I arrived at Happy Ending half an hour before the show started and was met by a guy named
Greg. He had written to me after reading a piece about my book on the Sunday Times website, and we'd corresponded since then. He hadn't offered any sexual favours; he just seemed like a normal, nice guy, who wanted to know where he could pick up a copy of my book.
He was about my age, a bit short of five-foot-ten, medium build, with a small goatee, short dark hair swept up in spikes, brown eyes that glistened in the club lights. I took inventory and found him just as cute in person as he was on his MySpace page. We hit it off instantly. He was sharp and funny and sweet and, as we chatted in the corner booth at the far end of the lounge, I found myself thinking I had to add 'sexy' to my list of adjectives. He worked as a film editor. I thought that was cool. And he lived in Greenwich Village. I thought that was convenient.

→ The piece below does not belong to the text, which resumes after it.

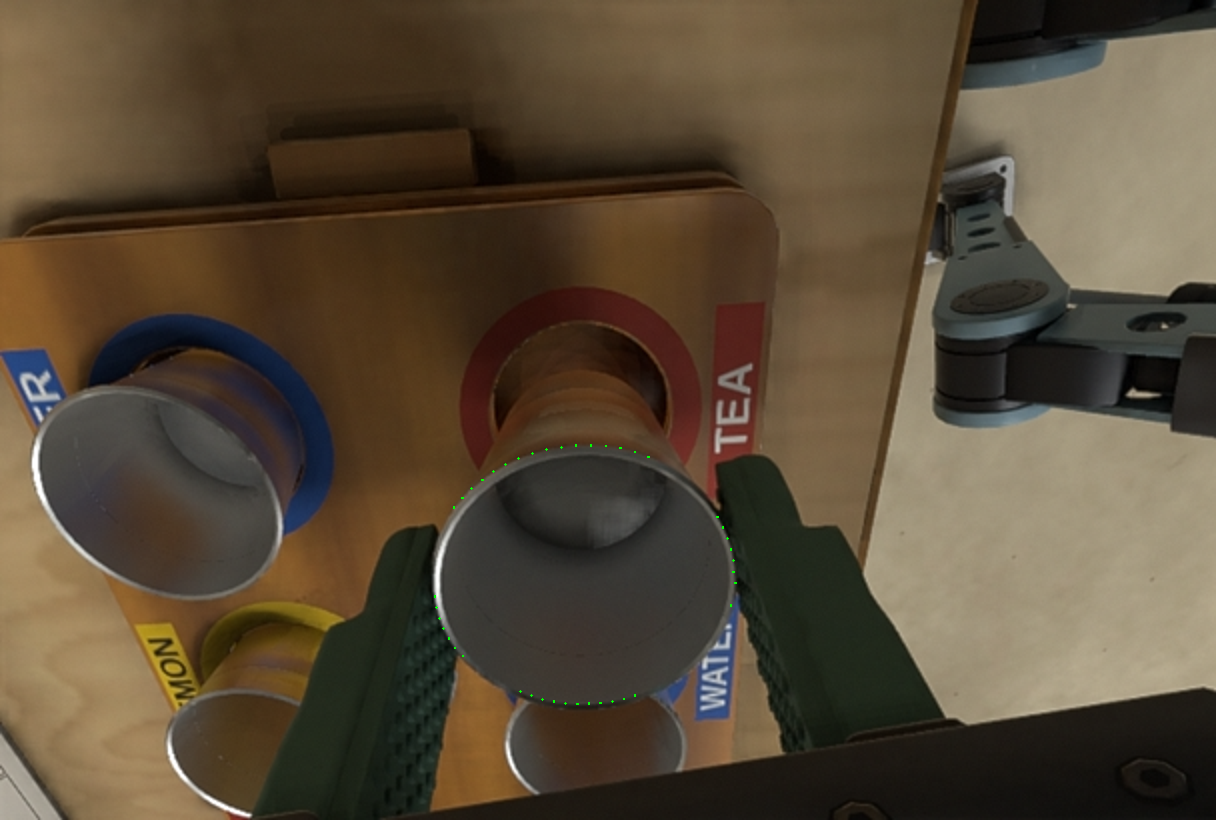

'I'm staying in the Village,' I said.
'That's handy,' he said, smiling.
I topped the bill that night, and I revelled in the attention that resulted. The space was narrow and dimly lit and packed full of people of all ages, all types. Standing centre stage before fans who had read my blog or heard me on Stern that morning, I enjoyed sharing excerpts from my first book, and digressing before the appreciative crowd to ad lib anecdotes. It was a reminder of just how much I enjoyed performing for an audience, something I'd done only sexually in recent years. I had briefly considered a career in theatre while at university, but chucked the idea when I realised I was good at stealing scenes but not good enough to star. Standing in front of the microphone at Happy Ending, I felt like one.
Full of adrenalin, I stepped off the stage and walked over to Viviane, who had brought along some fellow bloggers to see me.
'Hey!' I said. 'So good to see you again.'
She told me I'd been great, invited me to a little Vietnamese place around the corner for dinner, then introduced me to the dark studious-looking man next to her. Very tall, very slim, twenty-something, he was wearing tiny round wire-rimmed specs and a preppy Ralph Lauren polo. He looked like a world-weary college student or a tortured poet, very much the humanities-studies type.